REPUBLIKA.CO.ID, JAKARTA -- Alzheimer adalah penyakit yang cukup dikhawatirkan, terlebih kian banyak orang yang mengalaminya seiring bertambahnya usia. Menyumbang 67 persen dari kasus demensia, Alzheimer mempengaruhi memori dan kognisi, biasanya muncul pada kelompok lanjut usia.
Hingga saat ini, penyakit tersebut diketahui memang belum ada obatnya. Namun, upaya penciptaan vaksin guna mencegah penurunan kognitif sebenarnya telah membuat kemajuan dalam beberapa tahun terakhir.
Secara khusus, peneliti Jepang Dr Takeshi Tabira, kali ini berusaha memerangi akumulasi protein berbahaya di otak dengan vaksin yang diberikan secara oral dalam bentuk kapsul. Tabira berbicara tentang penelitian vaksinnya kepada NHK World-Japan, dilansir laman My Modern Met, Jumat (10/9).
Penelitiannya menargetkan apa yang dianggap sebagai kontributor utama Alzheimer yang dikenal sebagai plak pikun. Ini terbentuk pada neuron otak dan merusak fungsinya yang tepat. Plak pikun dibentuk oleh protein amiloid-beta, yang secara alami dilepaskan dari neuron.

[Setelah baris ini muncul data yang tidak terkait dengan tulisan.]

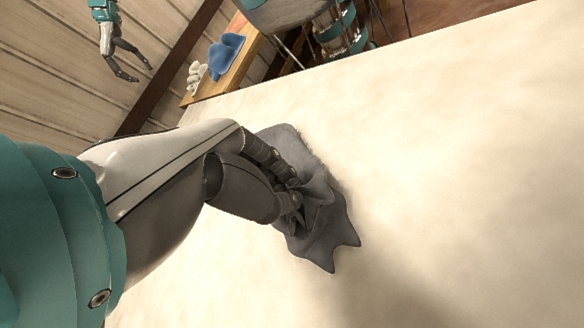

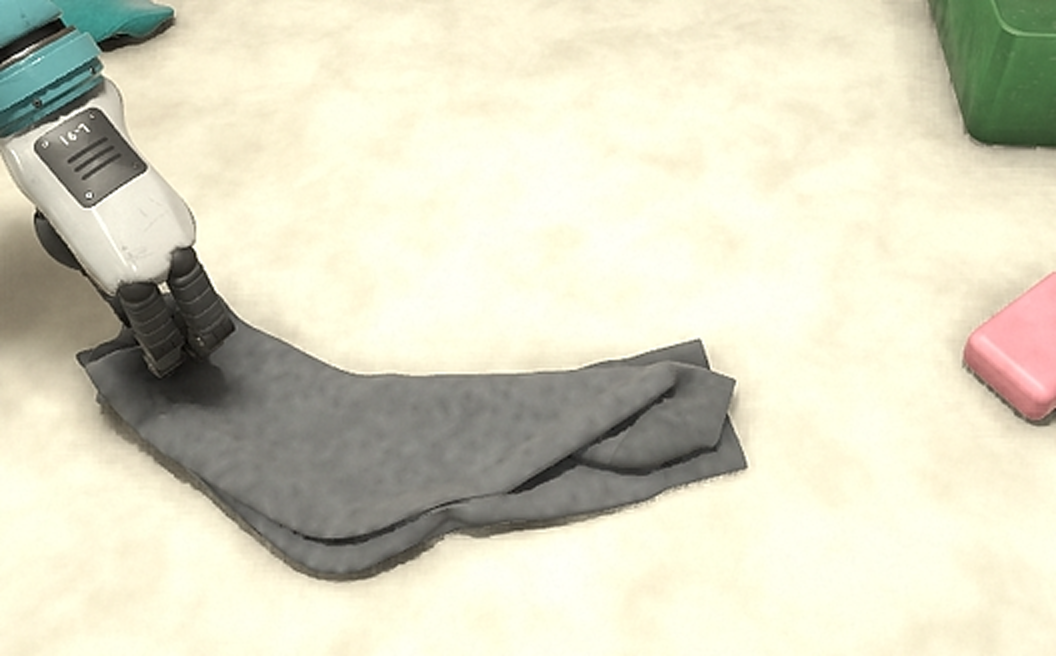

Biasanya, enzim melarutkannya, namun, seiring bertambahnya usia, enzim dapat melemah dan gagal membersihkan protein. Itu kemudian menumpuk, menggumpal, dan memadat menjadi kondisi pikun. Oleh karena itu, Dr Tabira menargetkan proses ini dalam penelitiannya.
Sebuah studi dasar oleh ilmuwan Amerika Dr. Dale Schenk yang diterbitkan di Nature pada tahun 1999 mencatat bagaimana Dr Schenk telah menghasilkan reaksi kekebalan pada tikus dengan Alzheimer dengan menyuntikkan protein amiloid-beta. Sistem kekebalan dipicu untuk kemudian mulai menyerang amiloid-beta di otak. Ini menunjukkan harapan besar untuk peran sistem kekebalan dalam memerangi akumulasi amiloid-beta.

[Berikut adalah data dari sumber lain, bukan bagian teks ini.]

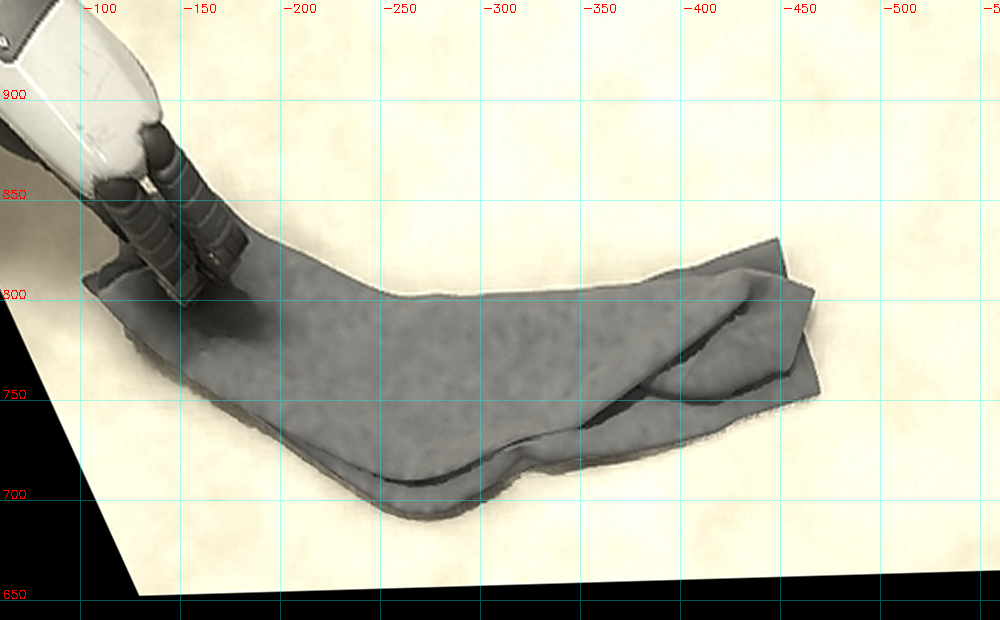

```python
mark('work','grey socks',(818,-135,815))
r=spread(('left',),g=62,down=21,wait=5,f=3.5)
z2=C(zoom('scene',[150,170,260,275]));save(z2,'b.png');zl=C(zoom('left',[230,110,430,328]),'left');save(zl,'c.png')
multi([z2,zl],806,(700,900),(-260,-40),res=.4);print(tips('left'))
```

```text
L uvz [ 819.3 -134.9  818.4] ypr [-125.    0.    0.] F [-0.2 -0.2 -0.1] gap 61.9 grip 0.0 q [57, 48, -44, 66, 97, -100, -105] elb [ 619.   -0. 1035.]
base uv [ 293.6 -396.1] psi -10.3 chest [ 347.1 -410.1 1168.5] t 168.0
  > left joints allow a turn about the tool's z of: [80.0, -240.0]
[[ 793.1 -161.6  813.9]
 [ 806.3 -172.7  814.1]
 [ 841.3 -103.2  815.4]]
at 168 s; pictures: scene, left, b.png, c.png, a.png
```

Namun, percobaan pada manusia harus dihentikan ketika beberapa peserta mengalami peradangan otak yang disebabkan oleh respon imun yang terlalu aktif yang menargetkan neuron. Tabira berharap untuk menghindari masalah ini. Dia tertarik memulai reaksi kekebalan di perut, untuk membantu menyelamatkan neuron. Untuk melakukannya, ia merangkum vektor virus yang tidak berbahaya (seperti cangkang) sebuah gen yang memicu produksi protein amiloid-beta pada manusia.
Ini akhirnya akan larut dan diserap di usus, memicu sel-sel kekebalan Th2. Sel-sel ini mempengaruhi sel-sel kekebalan lain untuk mulai memproduksi antibodi yang mengikat amiloid-beta.

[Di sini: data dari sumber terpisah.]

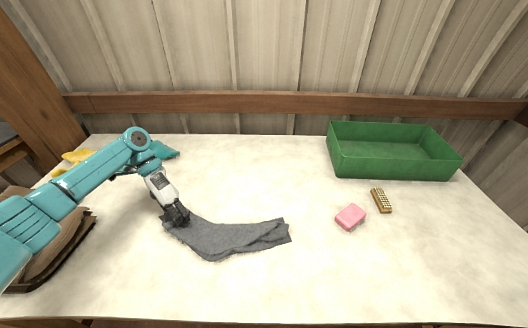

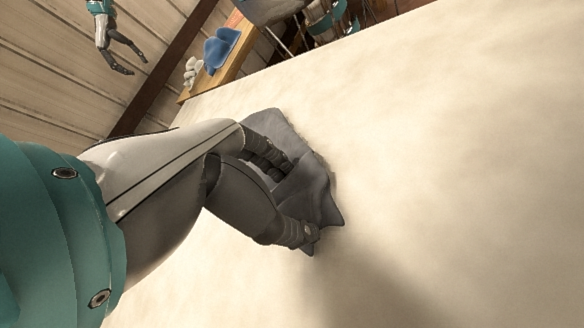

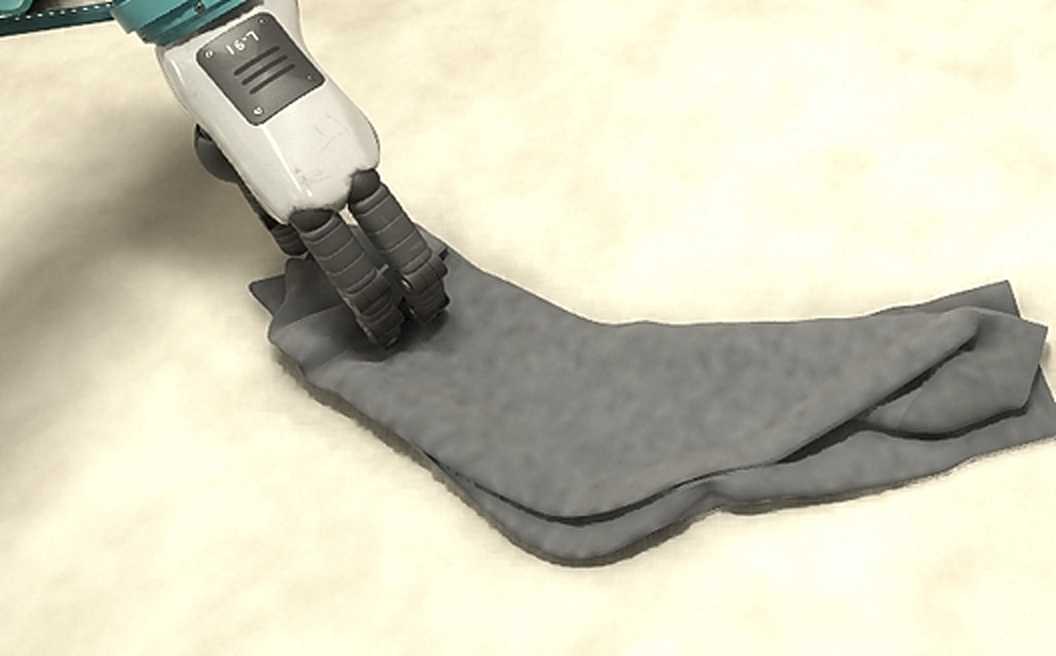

Antibodi ini dilepaskan dalam darah, berjalan ke otak, dan menjaga amyloid-beta. Setelah dinetralkan, sel-sel kekebalan otak akan menanganinya. Uji coba tikus dan monyet sejauh ini menunjukkan bahwa "vaksin" kapsul memang mengurangi protein amiloid-beta yang terakumulasi di otak. Langkah selanjutnya adalah mempersiapkan percobaan manusia.
Meskipun masih banyak tes yang harus dilakukan, pada titik tertentu vaksin mungkin ditawarkan kepada orang-orang berusia sekitar 50 tahun, usia di mana mulai terjadi tanda-tanda saraf penyakit Alzheimer. Vaksin yang saat ini dalam uji coba atau dikenal sebagai AADvac1 bertindak menargetkan protein yang abnormal.
Belum jelas kapan vaksin akan lulus uji coba pada manusia dan disetujui untuk masyarakat umum. Tabira adalah peneliti di Jepang yang menggunakan format vaksin oral untuk mencoba memerangi protein amiloid-beta yang terkait dengan penyakit Alzheimer.